As an example, Amodi pointed to Anthropic’s work with the federal government, including the firm Claude’s proposal to the federal government and Anthropic’s $200 million contract with the Department of Defense (which Amode calls the “War Department,” echoing Trump’s preferred terminology, though the name change requires congressional approval). He also noted that Anthropic has publicly praised Trump’s AI Action Plan and supported Trump’s efforts to expand the energy system to “win the AI race.”
Despite this show of cooperation, Anthropic has taken heat from industry peers for stepping outside the Silicon Valley consensus on some policy issues.
The company first drew ire from Silicon Valley-connected executives when it faced a backlash Proposed 10 year ban In state-level AI regulation, a provision that faced widespread bipartisan pushback.
Many in Silicon Valley, including leaders of OpenAI, claim that state AI regulation will slow down the industry and let China take the lead. AMD countered that the real risk is that the U.S. continues to flood China’s data centers with powerful AI chips from Nvidia, adding that Anthropic restricts Sales of its AI services to Chinese-controlled companies despite revenue hit.
“There are products we won’t build and risks we won’t take, even if they make money,” Amody said.
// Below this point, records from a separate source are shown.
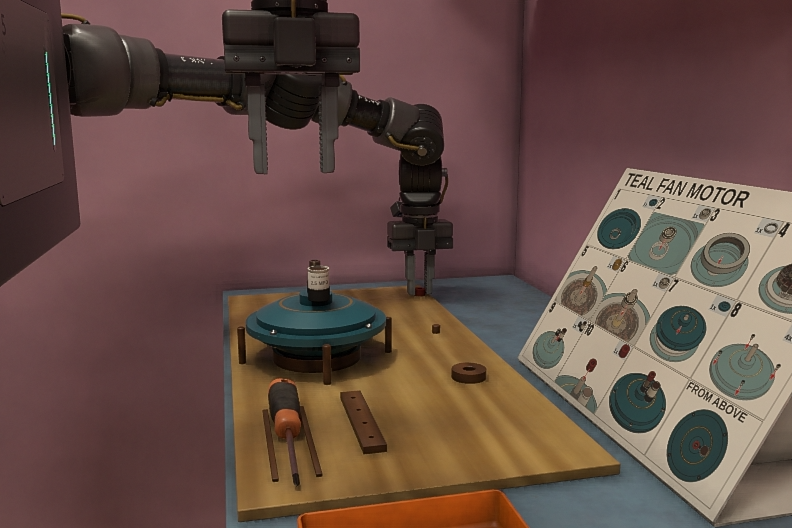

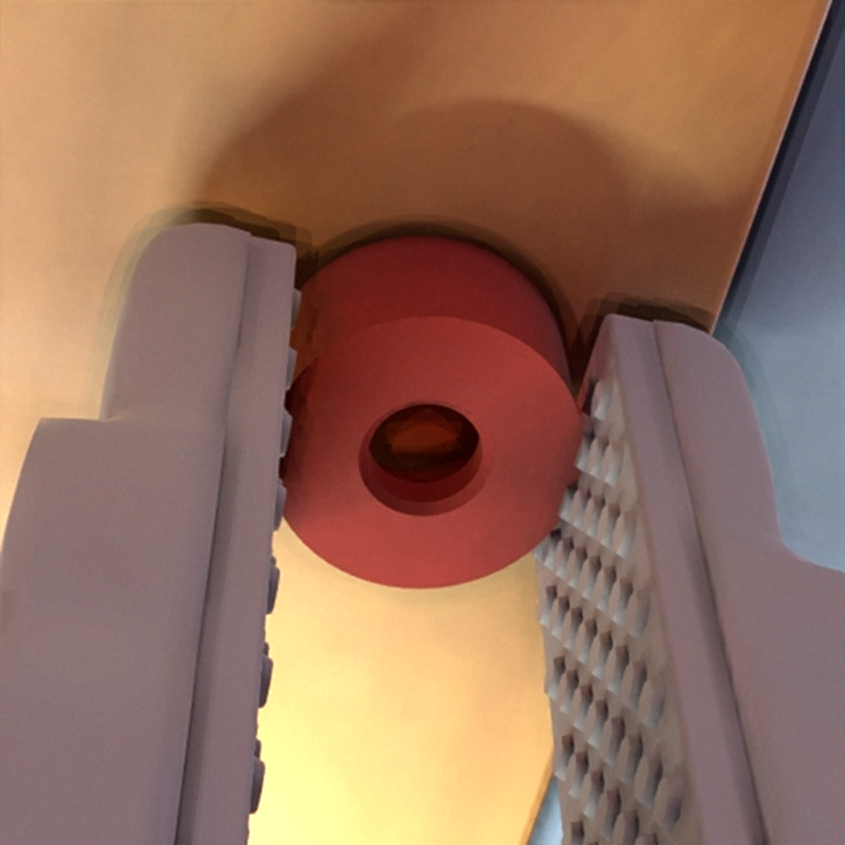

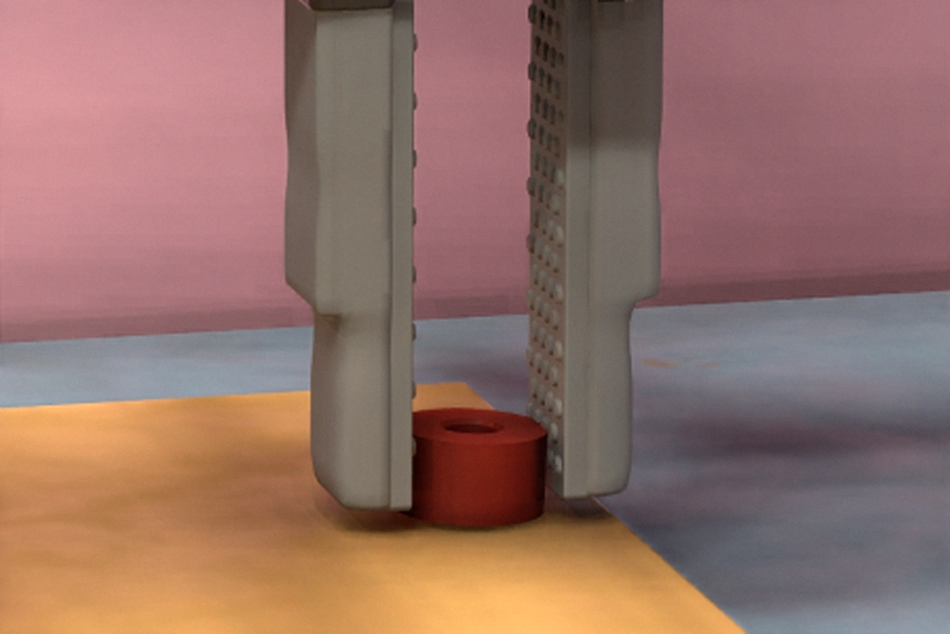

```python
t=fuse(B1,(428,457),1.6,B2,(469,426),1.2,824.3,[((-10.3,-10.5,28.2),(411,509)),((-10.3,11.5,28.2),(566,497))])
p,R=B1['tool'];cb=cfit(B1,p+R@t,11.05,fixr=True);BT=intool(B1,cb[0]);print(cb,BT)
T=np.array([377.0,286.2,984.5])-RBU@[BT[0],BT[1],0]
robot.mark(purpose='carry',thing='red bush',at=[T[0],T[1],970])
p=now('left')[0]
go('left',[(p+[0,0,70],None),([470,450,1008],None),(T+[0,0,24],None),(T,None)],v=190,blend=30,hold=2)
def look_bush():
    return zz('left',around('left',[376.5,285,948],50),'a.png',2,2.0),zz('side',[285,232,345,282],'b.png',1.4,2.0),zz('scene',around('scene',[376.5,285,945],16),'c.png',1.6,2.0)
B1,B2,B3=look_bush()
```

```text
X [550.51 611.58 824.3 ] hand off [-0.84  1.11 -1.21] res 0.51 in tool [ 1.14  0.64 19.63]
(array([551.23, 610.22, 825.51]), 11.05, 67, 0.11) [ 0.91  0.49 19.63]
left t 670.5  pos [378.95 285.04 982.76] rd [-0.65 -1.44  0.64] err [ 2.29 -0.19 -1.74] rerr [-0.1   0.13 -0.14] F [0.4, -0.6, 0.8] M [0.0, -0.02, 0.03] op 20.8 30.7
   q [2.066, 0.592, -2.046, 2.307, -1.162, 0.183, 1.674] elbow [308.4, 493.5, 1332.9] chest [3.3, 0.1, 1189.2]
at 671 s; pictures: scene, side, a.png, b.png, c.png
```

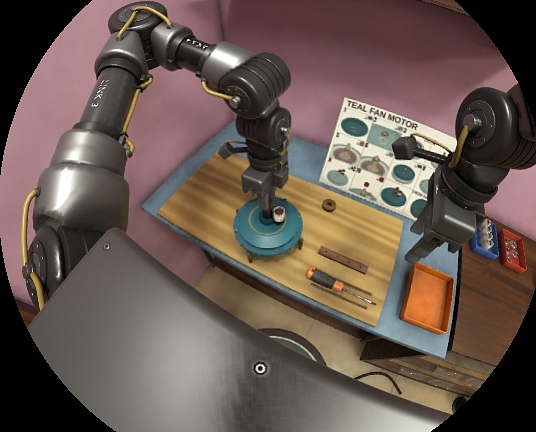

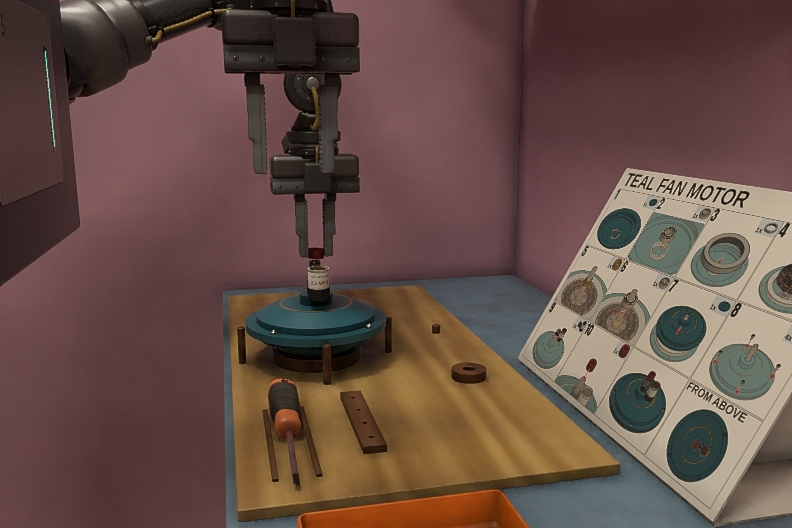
Anthropology also favors some power players when it comes to fall Supported California’s SB 53A light-touch security bill that requires the largest AI developers to make Frontier Model security protocols public Amodei noted that the bill includes a carve-out for companies with annual gross revenues below $500 million, which would exempt most startups from any undue burden.
“Some have suggested we’re interested in harming the startup ecosystem,” Amody wrote, referring to Sacks’ post. “Startups are among our most important customers. We work with tens of thousands of startups and partner with hundreds of accelerators and VCs. Claude is powering a whole new generation of AI-native companies. Harming that ecosystem doesn’t make sense for us.”
In his statement, Amodei said Anthropic has grown from $1 billion to a $7 billion run-rate in the past nine months for deploying AI “thoughtfully and responsibly.”
“Enthropic is committed to constructive engagement on public policy issues. When we agree, we say so. When we don’t, we offer an alternative for consideration,” Amody wrote. “We’re going to be honest and straightforward, and stand up for the principles we believe are right. The stakes in this technology are too high for us to do otherwise.”